Masalahnya, V12 ini tidak lagi memenuhi aturan emisi Eropa. Mercedes pun menariknya dari benua tersebut. Pembeli di pasar Amerika Serikat, China, Timur Tengah, Jepang, atau Korea Selatan masih bisa memesannya, sementara Eropa hanya kebagian varian V8 S580.
Maybach EQS 680 SUV: Motor AMG, Badge Maybach
Maybach EQS 680 SUV menyandang gelar Mercedes non-AMG terkuat saat ini. Motor listrik gandanya identik dengan unit yang dipakai EQS 53 sedan, sehingga tenaganya membengkak jadi 649 tenaga kuda dan torsi 700 lb-ft.
Angka itu jauh melampaui 536 tenaga kuda milik EQS 580 SUV standar.

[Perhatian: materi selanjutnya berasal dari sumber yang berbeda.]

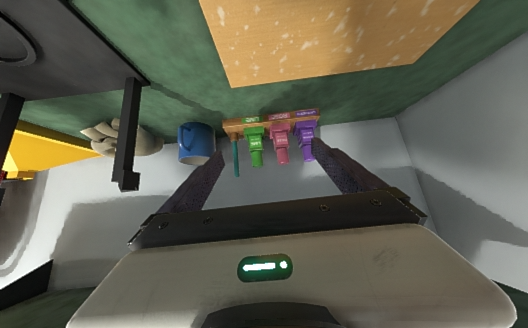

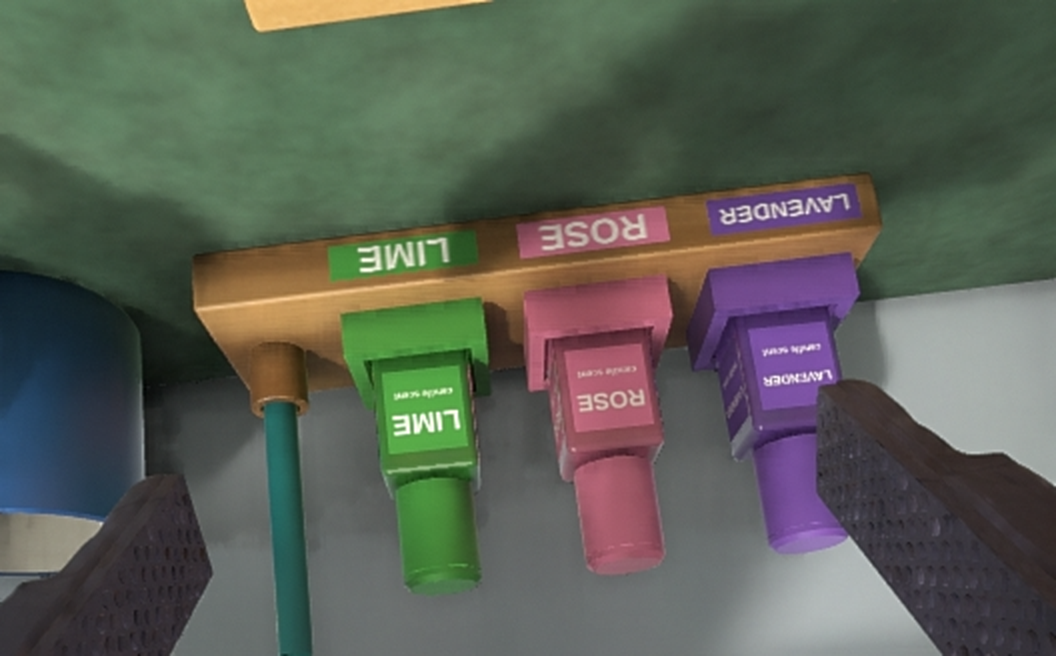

Bobotnya 6.779 pon, tapi akselerasi 0-60 mph tetap tercatat 4,1 detik meski top speed dibatasi 130 mph.
Baterai 118 kWh mengantarkannya menempuh sekitar 280 mil dalam siklus EPA. Pengisian DC dari 10 ke 80 persen diklaim rampung dalam waktu sekitar setengah jam.

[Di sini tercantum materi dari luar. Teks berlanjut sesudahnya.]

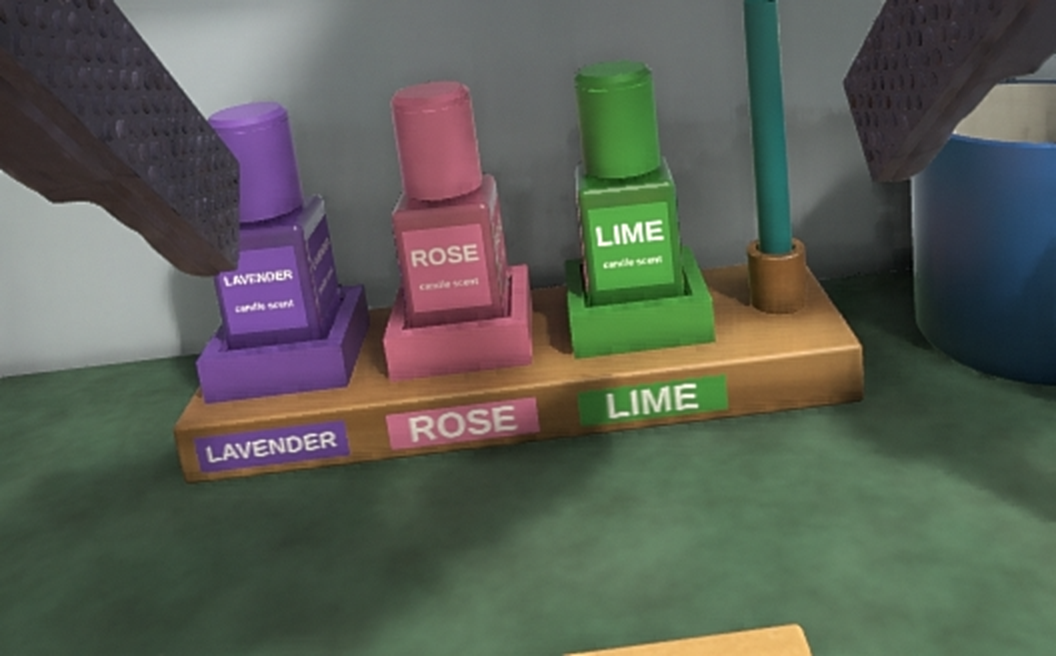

Menarik dicatat, EQS 53 AMG memulai dari 649 tenaga kuda yang sama, tapi bisa melejit hingga 751 tenaga kuda berkat paket Dynamic Plus opsional. Fitur tambahan itu tidak tersedia di versi Maybach.
Kelima model ini membuktikan Mercedes tetap bisa melahirkan mobil cepat tanpa harus menempelkan badge AMG. Sebagian menyembunyikan mesin rakitan AMG di balik bodi limusin, sebagian lain justru memakai motor listrik warisan divisi performa tersebut.